Me refiero a lo que ocurre cuando se publica en vida el diario inconfesablemente íntimo, no al diario como género literario que sirve de contrapunto a otros avatares creativos o profesionales practicados en paralelo. En este caso, el diario, o dietario para entendernos mejor, tiene una función testimonial y de apoyatura absolutamente eficaz, transparente, que está más allá de toda sospecha y satisface grandemente al lector. Pienso en Josep Pla, en José Jiménez Lozano en Ramón Gaya, o, ya en otras latitudes, en Jünger, por ejemplo.

Mircea Eliade, al referirse a los diarios de este último, contrapone su método elaborado y sopesado, donde todo es oportuno y nada sobra, al “método Léautaud”, a quien por cierto Jünger admiraba mucho.
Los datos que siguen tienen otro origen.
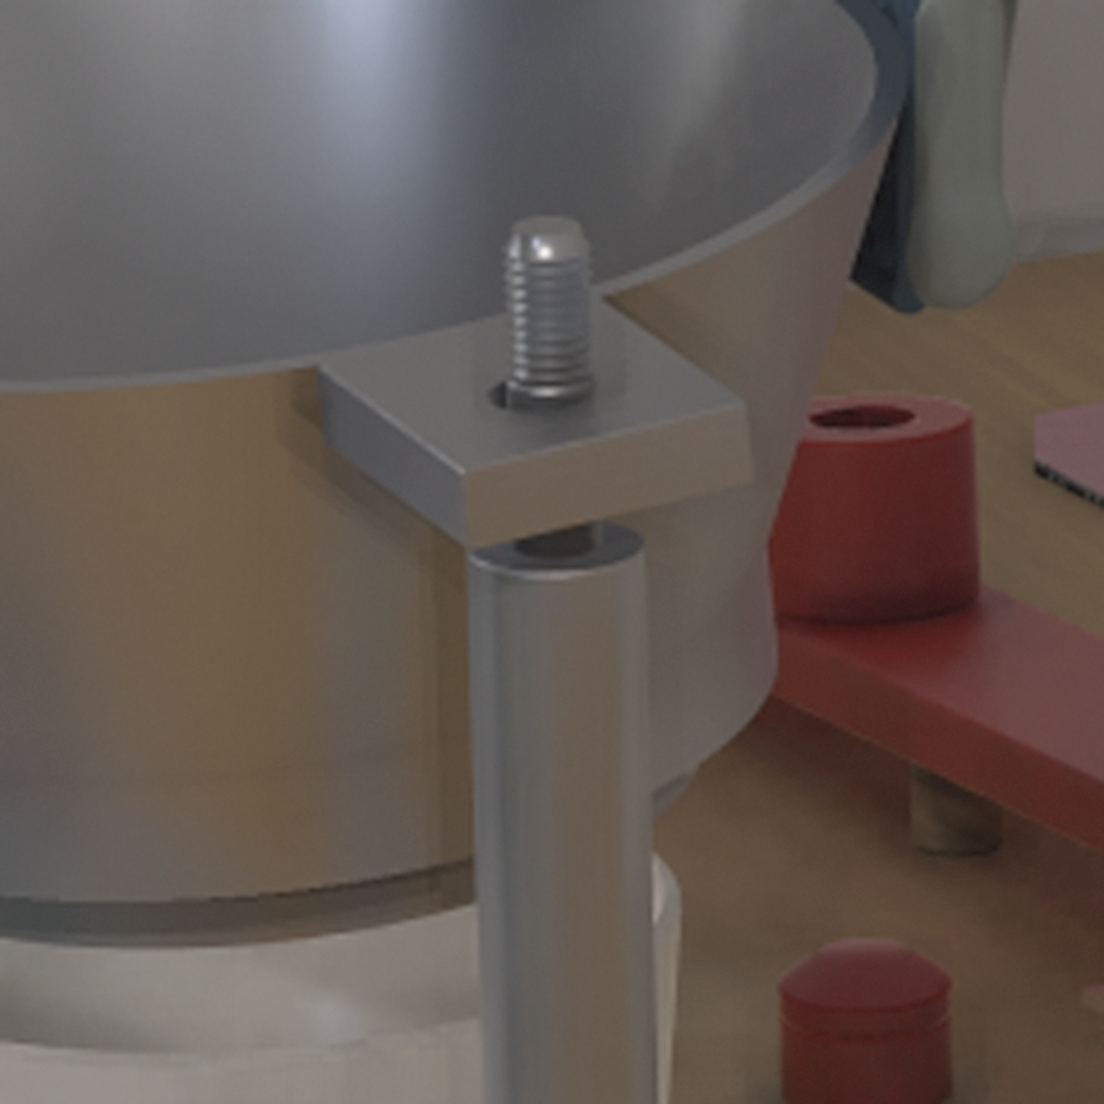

El diario a lo Léautaud, le parece a Eliade aburrido y trivial, pues el autor escribe de corrido todo lo que se le pasa por la cabeza y por la vida, lo cual produce unos resultados muy desiguales, ya que es difícil ser tremendamente ingenioso y tremendamente profundo todos los días y a la misma hora, “juste avant la nuit”, dice Eliade.  A mí personalmente, me gusta más el método sincrético de Kierkegaard, del diario como cantera de trabajo en el que todo cabe y del que todo puede salir, o en el Zibaldone de Leopardi. Y hay muchos más.

En realidad, lo que me desagrada de quien publica en vida su diario íntimo, aireando así la intimidad de otros, lo que me desagradó en Rosa Chacel, fue esa traición hacia una práctica que hubiera esperado en ella más literaria que vital. Ese desapego por unos textos que se han escrito en secreto tiene algo de subasta de bienes en vida, de testamentaría suicida, de liquidación imperfecta, por parcial, del patrimonio: ahí va una mala tarde, una pelea con mi hijo, un cadáver en el armario, un libro más. No, no le perdonaré a Rosa Chacel que al publicar un diario obligatoriamente cercenado nos haya escamoteado su verdadero diario.